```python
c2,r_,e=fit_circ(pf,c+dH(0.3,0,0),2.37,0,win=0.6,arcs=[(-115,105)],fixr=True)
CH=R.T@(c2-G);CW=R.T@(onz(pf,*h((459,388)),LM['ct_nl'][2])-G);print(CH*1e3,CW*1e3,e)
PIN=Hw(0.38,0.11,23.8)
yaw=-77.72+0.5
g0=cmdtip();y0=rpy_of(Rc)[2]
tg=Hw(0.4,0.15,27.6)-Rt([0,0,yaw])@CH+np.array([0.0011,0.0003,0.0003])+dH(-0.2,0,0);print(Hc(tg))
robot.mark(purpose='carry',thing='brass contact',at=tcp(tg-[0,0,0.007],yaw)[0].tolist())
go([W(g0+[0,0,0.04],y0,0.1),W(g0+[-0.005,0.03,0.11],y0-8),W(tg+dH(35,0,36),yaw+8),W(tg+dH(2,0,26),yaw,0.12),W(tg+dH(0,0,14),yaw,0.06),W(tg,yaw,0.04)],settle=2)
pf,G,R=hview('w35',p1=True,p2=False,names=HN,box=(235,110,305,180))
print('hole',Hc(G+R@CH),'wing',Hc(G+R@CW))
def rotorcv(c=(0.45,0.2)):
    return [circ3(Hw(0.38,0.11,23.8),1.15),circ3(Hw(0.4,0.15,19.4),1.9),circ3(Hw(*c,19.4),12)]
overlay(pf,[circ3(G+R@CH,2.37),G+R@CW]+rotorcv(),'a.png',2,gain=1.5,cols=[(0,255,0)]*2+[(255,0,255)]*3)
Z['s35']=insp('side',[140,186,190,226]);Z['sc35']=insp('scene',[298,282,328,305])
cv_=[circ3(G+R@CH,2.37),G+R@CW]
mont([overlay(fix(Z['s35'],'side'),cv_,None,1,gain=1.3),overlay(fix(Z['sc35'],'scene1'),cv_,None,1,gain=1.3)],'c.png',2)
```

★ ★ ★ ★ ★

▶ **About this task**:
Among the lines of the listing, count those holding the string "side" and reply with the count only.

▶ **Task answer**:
2